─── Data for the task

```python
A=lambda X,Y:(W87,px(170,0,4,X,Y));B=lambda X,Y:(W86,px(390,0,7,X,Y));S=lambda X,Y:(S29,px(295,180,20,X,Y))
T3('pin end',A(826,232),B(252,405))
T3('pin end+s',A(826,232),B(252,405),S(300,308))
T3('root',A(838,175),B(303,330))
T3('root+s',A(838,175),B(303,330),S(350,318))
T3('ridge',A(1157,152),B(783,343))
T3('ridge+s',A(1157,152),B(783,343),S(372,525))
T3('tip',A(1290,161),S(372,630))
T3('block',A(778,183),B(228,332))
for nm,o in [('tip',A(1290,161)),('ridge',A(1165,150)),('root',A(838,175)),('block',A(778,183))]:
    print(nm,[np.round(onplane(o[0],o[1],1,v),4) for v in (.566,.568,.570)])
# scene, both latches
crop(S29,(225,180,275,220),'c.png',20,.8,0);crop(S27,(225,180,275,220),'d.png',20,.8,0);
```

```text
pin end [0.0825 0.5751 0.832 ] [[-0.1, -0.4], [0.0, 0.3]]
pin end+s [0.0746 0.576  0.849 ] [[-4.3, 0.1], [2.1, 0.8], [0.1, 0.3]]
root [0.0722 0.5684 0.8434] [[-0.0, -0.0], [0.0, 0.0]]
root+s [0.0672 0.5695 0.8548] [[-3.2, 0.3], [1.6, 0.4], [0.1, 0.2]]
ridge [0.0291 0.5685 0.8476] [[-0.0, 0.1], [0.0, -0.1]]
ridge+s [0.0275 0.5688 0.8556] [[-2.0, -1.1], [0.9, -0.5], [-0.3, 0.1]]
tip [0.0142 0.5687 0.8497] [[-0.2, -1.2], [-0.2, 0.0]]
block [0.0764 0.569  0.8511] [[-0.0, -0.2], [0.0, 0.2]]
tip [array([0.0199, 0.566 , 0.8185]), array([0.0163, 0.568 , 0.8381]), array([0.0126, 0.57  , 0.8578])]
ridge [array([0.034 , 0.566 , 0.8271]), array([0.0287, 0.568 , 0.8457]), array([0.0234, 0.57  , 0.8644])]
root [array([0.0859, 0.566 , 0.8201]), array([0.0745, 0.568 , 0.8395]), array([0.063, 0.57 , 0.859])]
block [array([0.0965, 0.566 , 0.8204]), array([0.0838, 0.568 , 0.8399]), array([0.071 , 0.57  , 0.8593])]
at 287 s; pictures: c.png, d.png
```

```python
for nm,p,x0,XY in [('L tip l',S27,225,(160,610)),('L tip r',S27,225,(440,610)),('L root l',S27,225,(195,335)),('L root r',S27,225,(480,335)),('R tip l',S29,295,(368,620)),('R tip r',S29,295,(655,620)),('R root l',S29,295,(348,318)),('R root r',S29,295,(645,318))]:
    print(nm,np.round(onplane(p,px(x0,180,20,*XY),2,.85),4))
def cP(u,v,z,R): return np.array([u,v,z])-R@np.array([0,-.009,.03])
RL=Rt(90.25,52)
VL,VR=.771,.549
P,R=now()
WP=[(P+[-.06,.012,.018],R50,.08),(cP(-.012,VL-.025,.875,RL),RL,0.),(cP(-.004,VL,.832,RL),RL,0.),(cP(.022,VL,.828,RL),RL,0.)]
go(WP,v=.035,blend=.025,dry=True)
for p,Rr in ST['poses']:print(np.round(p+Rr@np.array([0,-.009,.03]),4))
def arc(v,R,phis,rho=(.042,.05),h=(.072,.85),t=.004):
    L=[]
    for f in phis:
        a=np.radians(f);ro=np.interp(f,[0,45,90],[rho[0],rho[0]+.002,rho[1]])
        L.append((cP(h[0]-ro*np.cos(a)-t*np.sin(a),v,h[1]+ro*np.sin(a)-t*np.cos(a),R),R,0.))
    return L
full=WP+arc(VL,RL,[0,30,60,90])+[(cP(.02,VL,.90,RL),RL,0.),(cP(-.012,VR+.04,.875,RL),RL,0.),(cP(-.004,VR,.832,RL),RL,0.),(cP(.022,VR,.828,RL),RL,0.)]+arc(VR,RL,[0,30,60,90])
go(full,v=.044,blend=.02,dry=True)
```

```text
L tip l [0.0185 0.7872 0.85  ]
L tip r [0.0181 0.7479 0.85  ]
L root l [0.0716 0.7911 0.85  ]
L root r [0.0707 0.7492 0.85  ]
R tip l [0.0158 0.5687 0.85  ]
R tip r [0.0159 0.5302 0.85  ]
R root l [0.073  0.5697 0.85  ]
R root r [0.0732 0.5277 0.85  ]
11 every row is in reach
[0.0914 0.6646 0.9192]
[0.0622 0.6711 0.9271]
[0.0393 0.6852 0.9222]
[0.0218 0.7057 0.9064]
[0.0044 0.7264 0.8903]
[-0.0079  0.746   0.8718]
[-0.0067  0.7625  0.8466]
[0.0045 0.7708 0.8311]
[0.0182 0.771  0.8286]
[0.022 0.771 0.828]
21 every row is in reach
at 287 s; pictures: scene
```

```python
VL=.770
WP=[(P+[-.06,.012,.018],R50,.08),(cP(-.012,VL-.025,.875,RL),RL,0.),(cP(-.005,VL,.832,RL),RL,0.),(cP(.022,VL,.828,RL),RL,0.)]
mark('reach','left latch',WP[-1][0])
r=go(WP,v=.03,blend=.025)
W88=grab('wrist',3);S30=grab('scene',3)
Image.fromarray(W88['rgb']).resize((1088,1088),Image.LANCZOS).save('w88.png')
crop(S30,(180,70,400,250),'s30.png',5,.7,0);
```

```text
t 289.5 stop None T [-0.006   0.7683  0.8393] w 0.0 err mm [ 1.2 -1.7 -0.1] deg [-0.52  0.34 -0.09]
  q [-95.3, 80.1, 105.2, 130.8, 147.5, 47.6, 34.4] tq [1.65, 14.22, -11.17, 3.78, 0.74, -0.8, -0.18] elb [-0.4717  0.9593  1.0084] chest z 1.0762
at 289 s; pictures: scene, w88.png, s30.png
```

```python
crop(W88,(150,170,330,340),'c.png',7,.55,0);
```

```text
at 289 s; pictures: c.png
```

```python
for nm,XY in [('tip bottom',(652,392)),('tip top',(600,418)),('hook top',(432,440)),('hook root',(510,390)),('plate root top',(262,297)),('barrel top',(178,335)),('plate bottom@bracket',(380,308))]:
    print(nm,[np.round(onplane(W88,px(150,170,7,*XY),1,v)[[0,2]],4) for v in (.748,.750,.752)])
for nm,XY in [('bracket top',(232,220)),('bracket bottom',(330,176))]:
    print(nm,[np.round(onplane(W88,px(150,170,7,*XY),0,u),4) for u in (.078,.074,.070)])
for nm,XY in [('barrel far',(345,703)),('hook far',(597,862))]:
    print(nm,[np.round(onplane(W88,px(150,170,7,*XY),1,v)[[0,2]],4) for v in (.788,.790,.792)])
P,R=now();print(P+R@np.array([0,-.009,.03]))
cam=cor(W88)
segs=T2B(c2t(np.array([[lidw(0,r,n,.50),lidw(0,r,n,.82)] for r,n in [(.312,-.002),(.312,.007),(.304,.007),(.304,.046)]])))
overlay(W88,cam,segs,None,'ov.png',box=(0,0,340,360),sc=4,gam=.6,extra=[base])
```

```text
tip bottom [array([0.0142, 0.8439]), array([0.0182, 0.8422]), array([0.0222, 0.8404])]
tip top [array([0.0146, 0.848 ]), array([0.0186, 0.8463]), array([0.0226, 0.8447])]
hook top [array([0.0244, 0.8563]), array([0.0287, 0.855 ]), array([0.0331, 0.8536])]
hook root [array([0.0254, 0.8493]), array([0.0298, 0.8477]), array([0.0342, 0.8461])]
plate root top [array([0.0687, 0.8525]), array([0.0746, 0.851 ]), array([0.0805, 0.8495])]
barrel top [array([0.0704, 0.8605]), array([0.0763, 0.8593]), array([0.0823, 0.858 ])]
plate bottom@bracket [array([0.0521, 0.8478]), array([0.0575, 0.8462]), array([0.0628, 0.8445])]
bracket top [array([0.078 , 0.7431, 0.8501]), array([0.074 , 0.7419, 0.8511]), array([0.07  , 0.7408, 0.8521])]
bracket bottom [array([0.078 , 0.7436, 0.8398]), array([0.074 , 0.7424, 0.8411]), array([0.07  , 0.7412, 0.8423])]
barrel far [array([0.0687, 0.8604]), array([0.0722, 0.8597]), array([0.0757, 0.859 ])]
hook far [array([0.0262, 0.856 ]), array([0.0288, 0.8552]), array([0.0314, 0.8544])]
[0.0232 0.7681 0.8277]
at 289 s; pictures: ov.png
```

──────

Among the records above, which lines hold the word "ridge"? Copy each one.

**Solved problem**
T3('ridge',A(1157,152),B(783,343))
T3('ridge+s',A(1157,152),B(783,343),S(372,525))
for nm,o in [('tip',A(1290,161)),('ridge',A(1165,150)),('root',A(838,175)),('block',A(778,183))]:
ridge [0.0291 0.5685 0.8476] [[-0.0, 0.1], [0.0, -0.1]]
ridge+s [0.0275 0.5688 0.8556] [[-2.0, -1.1], [0.9, -0.5], [-0.3, 0.1]]
ridge [array([0.034 , 0.566 , 0.8271]), array([0.0287, 0.568 , 0.8457]), array([0.0234, 0.57  , 0.8644])]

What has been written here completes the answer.